Mais, depuis 1990, tout comme l’ensemble du pays, la province du Kasaï oriental connaît une situation socioéconomique très préoccupante marquée par le chômage quasi généralisé, la répartition inégale des richesses provinciales, la dégradation du pouvoir d’achat de la population, la faible production agricole par rapport à la demande et enfin l’exploitation artisanale du diamant qui a développé dans l’inconscient collectif de la population l’illusion d’un enrichissement facile et rapide dont les conséquences sont incalculables sur les autres secteurs de la vie en province.

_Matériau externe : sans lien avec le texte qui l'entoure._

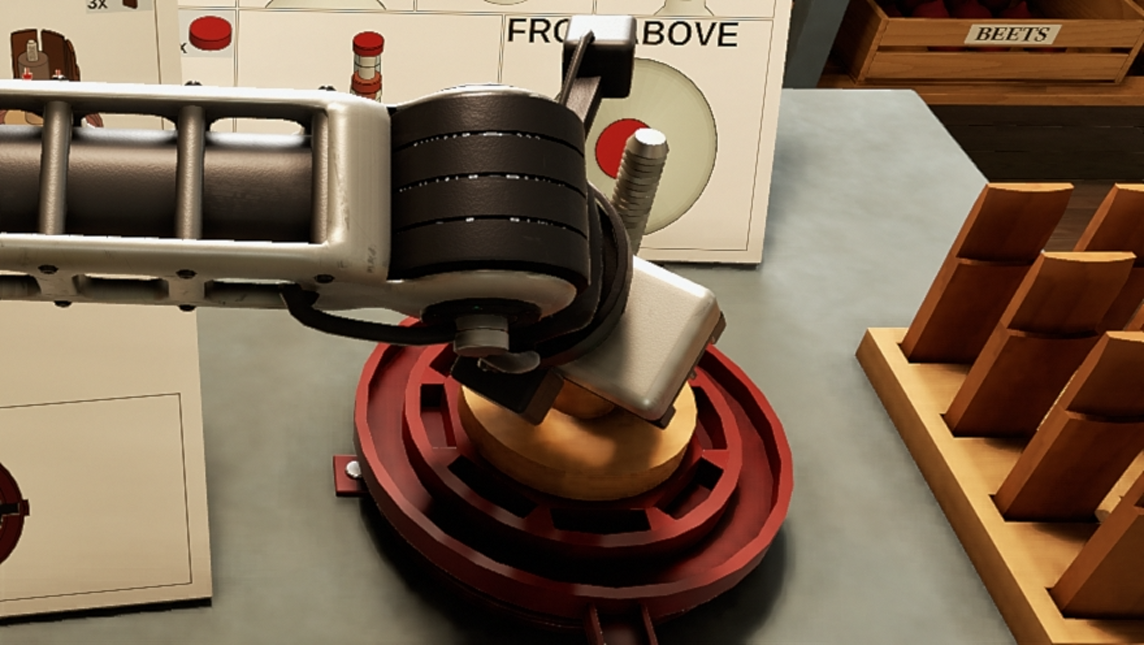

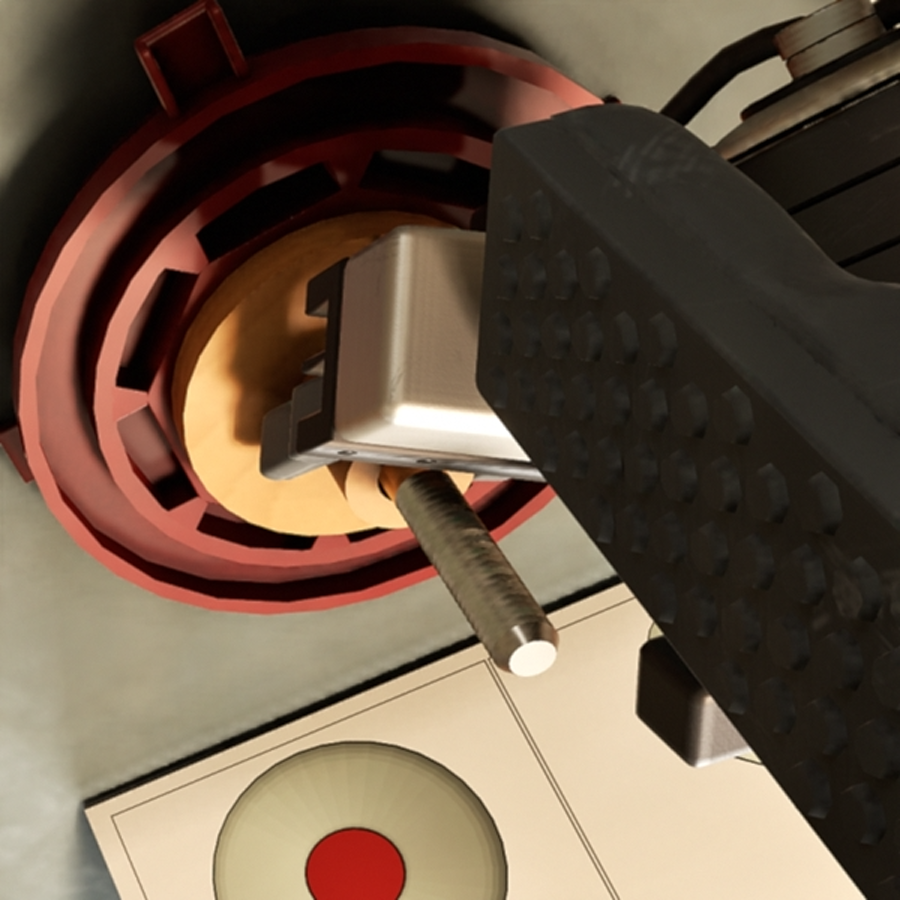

Par ailleurs, l’environnement socioéconomique de la province est aussi caractérisé par une quasi-absence d’investissements (l’arrêt de la MIBA et de l’ex-Sengamines en est une illustration) et par d’énormes difficultés d’accès à l’énergie, aux soins de santé, à l’éducation, à l’eau potable, etc. Ces difficultés ont amenuisé sérieusement les possibilités de la population de satisfaire les besoins essentiels.

Confrontée à un tableau aussi désastreux, la population du Kasaï oriental a développé des mécanismes de survie ayant pour effet des mutations sociales. Nous citerons entre autres le développement d’un secteur informel caractérisé par le petit commerce, les petits métiers et la montée fulgurante de la délinquance juvénile en même temps que l’effritement de la solidarité familiale. C’est dans ce contexte qu’il faut situer l’exacerbation du phénomène enfants de la rue et celui de travail des enfants dans les mines d’exploitation artisanale des diamants.

Nous présentons dans cet article l’interview de quelques enfants qui s’adonnent à quelque activité lucrative sur les mines d’exploitation artisanale des diamants que nous avons visitées récemment. En raison du grand nombre d’enfants dans les mines et de l’impossibilité matérielle de réaliser notre étude sur l’ensemble de la population cible, nous avons été amenés à sélectionner un échantillon.

Nous avons recouru à un échantillon empirique de 30 cas, tirés de cinq sites retenus par notre enquête, à savoir : Bakwa Bowa, Bakwa Tshimuna, Bena Kabongo et Bena Mabika, Boya, et Luamuela.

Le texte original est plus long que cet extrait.